11. State the final answers
Final Answer:
3. 1 Minimum value for 12B: $\boxed{20}$
4. 2 Median for 12A: $\boxed{60}$
5. 3 Mean for 12B: $\boxed{51.95}$
6. 4 Probability of a student getting above 80% in 12B: $\boxed{10.53\%}$
7. 5 Data type: $\boxed{Discrete}$
8. 6 Range of 12B: $\boxed{75}$
9. 7 Mode for 12A: $\boxed{60}$
10. 8 Inter quartile range for 12B: $\boxed{22.5}$
11. 9 Grade 12A performed better.
### Examples
Understanding the distribution and central tendencies of test scores, like mean, median, and IQR, is crucial in education.

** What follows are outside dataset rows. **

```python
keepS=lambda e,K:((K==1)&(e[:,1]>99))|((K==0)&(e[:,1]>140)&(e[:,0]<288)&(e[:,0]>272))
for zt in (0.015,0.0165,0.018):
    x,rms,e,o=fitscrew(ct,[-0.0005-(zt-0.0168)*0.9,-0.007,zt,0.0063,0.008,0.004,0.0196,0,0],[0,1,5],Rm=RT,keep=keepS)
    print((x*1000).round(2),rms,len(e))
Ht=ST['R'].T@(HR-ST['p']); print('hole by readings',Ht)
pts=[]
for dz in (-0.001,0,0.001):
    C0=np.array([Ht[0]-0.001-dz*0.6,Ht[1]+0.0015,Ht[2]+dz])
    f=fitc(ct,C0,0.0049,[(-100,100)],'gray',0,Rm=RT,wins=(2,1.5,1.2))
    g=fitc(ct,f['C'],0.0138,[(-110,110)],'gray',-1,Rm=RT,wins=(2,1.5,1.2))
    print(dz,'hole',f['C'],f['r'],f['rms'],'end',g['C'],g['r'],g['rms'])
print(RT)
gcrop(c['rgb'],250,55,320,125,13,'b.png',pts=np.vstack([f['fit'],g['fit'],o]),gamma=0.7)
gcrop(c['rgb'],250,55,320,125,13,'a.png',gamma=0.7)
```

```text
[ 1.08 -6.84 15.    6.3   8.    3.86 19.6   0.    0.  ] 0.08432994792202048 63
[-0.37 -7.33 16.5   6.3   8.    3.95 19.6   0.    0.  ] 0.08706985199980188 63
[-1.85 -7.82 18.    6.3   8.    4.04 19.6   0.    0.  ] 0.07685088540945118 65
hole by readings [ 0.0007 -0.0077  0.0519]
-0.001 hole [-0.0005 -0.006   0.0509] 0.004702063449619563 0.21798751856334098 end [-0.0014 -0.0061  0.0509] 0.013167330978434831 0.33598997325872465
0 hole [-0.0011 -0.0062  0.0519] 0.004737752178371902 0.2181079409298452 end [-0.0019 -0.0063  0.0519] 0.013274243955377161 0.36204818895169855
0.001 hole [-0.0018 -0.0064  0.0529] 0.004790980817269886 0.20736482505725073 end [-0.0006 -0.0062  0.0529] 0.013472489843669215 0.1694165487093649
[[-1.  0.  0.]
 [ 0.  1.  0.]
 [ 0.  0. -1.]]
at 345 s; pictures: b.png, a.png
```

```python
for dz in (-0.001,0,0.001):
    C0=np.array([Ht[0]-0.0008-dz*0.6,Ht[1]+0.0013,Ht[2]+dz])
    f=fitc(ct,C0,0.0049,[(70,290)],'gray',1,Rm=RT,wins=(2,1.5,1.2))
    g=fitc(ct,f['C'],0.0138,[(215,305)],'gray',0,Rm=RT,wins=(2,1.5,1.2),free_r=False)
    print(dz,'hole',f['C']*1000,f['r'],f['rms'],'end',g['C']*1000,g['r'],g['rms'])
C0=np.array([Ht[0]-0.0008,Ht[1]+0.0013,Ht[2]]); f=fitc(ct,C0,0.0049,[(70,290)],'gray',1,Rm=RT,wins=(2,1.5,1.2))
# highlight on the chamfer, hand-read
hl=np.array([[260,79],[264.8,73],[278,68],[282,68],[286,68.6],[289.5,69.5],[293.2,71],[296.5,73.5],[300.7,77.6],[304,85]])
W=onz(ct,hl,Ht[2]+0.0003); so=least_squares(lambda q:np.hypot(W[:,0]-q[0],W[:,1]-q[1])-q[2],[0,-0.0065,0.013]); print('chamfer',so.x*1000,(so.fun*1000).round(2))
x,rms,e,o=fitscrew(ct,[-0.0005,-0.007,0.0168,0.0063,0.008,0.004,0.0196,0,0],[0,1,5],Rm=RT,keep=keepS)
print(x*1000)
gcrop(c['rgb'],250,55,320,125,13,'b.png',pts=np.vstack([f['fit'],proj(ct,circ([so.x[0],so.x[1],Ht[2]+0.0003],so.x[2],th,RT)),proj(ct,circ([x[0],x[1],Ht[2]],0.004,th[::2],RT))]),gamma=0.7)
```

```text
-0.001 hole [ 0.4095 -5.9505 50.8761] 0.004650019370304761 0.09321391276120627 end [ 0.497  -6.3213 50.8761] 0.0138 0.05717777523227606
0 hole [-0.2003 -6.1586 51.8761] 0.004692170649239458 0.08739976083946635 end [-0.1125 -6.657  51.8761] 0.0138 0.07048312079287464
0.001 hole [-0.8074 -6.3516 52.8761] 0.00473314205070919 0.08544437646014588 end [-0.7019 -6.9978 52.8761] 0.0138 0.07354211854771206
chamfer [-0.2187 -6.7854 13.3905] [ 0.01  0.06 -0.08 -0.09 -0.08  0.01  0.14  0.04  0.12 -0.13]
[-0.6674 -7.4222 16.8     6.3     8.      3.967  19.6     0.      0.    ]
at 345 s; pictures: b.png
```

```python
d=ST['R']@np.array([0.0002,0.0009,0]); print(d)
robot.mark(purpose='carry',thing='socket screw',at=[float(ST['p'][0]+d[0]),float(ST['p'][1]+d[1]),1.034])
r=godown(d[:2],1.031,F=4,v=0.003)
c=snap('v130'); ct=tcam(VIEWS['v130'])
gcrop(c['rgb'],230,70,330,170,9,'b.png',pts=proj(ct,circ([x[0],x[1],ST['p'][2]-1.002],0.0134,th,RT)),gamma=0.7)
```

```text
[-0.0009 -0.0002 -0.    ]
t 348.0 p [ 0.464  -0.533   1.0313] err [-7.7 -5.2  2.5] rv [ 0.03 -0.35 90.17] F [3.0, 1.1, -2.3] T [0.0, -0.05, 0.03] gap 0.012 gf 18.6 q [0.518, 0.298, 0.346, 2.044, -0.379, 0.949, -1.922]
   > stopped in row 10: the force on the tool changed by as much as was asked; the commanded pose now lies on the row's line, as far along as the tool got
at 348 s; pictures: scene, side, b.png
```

Teachers use these statistics to evaluate the effectiveness of their teaching methods and to identify areas where students may need additional support. This type of analysis can also be applied in business to analyze sales data, in healthcare to study patient outcomes, and in sports to evaluate player performance.